Biden’s aides did not set a time limit for the meeting, although Jake Sullivan, the US national security adviser, said he expected the talks to last “a few hours” but could extend longer.

“It’s a meeting on the sidelines of an international summit. So it’s not in itself some sort of summit where they meet in a third country or in Washington and Beijing,” he said. “So we didn’t set a time limit for the conversation.”

Sullivan said Biden would be “totally straightforward and straightforward” in the meeting, and expected Xi to be equally blunt in return.

Most interesting for Biden and his aides is establishing some level of understanding with Xi about how the administration views relations with China and learning from him how he views relations with the United States in the future. ‘coming.

The White House has used the phrase “building a floor” to describe the focus of the talks, suggesting both that Biden hopes to prevent relations from deteriorating further and that he sees the potential for improvement.

“We just have to figure out where the red lines are and what are the most important things for each of us over the next two years,” Biden told reporters Sunday in Cambodia, where he was attending summit meetings with senior officials. Asian leaders before traveling to Bali.

Speaking to a small group of reporters in Bali ahead of Biden’s meeting on Monday, Treasury Secretary Janet Yellen suggested the face-off was aimed at stabilizing a shaky relationship, and detailed the hope that it would lay the foundations for an “intensive” bilateral economic engagement.

“What I really hope is that as a result of the president’s bilateral role with President Xi today, we will engage in more intensive conversations in the future with our Chinese counterparts on the Chinese economy, global macroeconomic results and how policies in both the United States and China are impacting those results.

For Xi, the trip to Bali also marks his first trip abroad since the start of the Covid pandemic, which prompted the Chinese government to impose strict lockdowns and draconian restrictions. Xi’s re-emergence on the physical world stage also comes on the heels of the Chinese Communist Party Congress in Beijing, during which he secured a groundbreaking third term as leader.

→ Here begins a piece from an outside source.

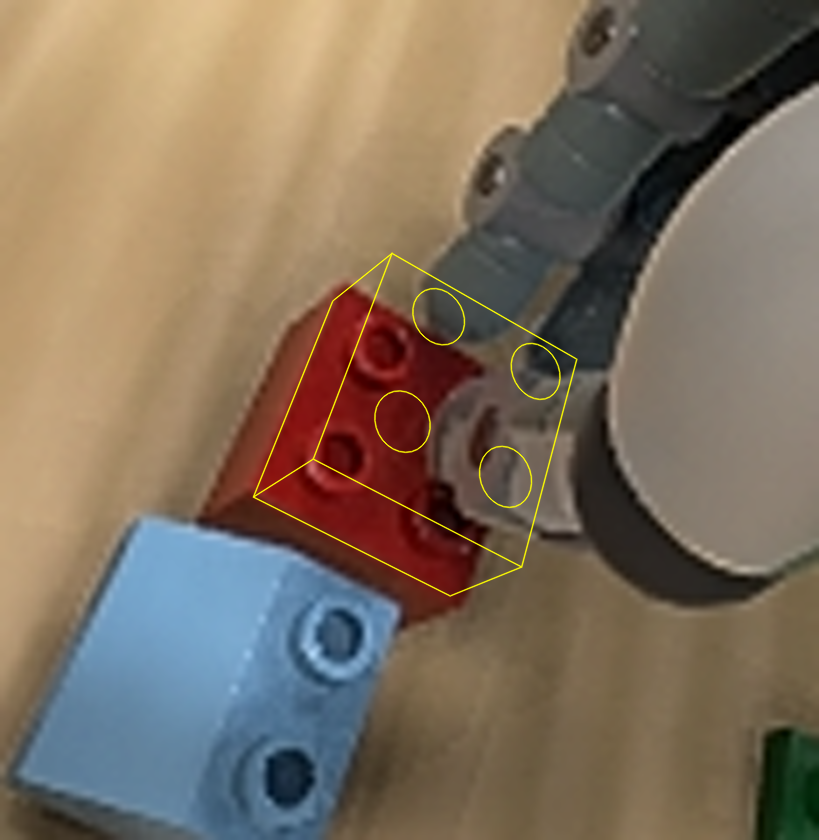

Just a week ago, most in the White House expected Biden to enter the talks relatively weakened by Democratic losses in the midterm election. But better-than-expected results for Democrats gave the president the impression he was entering his meetings this week with the wind at his back, according to top aides.

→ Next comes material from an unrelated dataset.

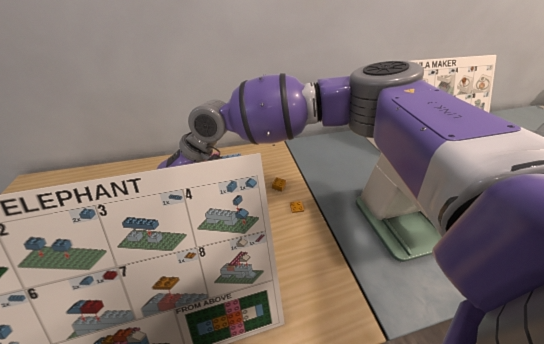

“I know I’m coming in stronger, but I don’t need it,” Biden said of his own improved political fortunes on Saturday.

U.S. officials previewing the meeting stressed that the Biden administration was not looking to come out with any specific “deliverables,” including a joint statement listing areas of potential cooperation. Rather, the framework aims to provide both Biden and Xi with a meaningful opportunity to better share their respective countries’ goals and perspectives.

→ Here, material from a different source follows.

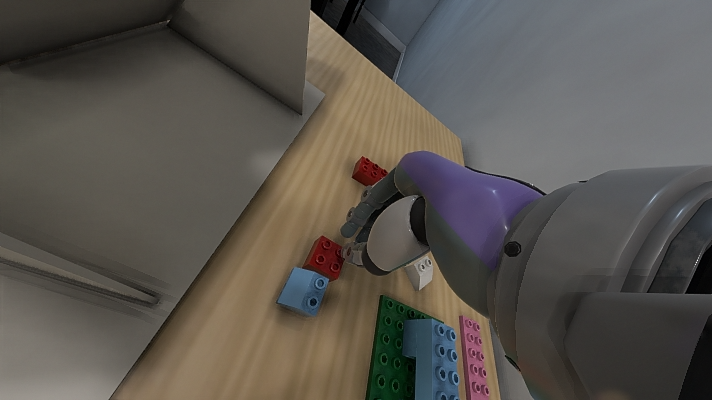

“Xi is no enigma to President Biden,” a senior administration official told CNN. “He knows him. And he is aware of where Xi is trying to take China. He sees China as a competitor and he is convinced that the United States can win this competition. »

China’s pandemic-era isolation, US officials say, has made it relatively harder in recent years to read Beijing’s intentions abroad, with Xi refusing to travel outside of China – but they think everything is about to change.

“We can expect them to be more assertive on the world stage,” the senior administration said. But, they added: “What it looks like is hard to know at this time.”

Sullivan said this week that the eventual replacement of pandemic-era video calls with a face-to-face meeting for the first time since Biden took office “takes the conversation to a different level in a strategic way and allows leaders to explore in more detail what each of them sees based on their intentions and priorities.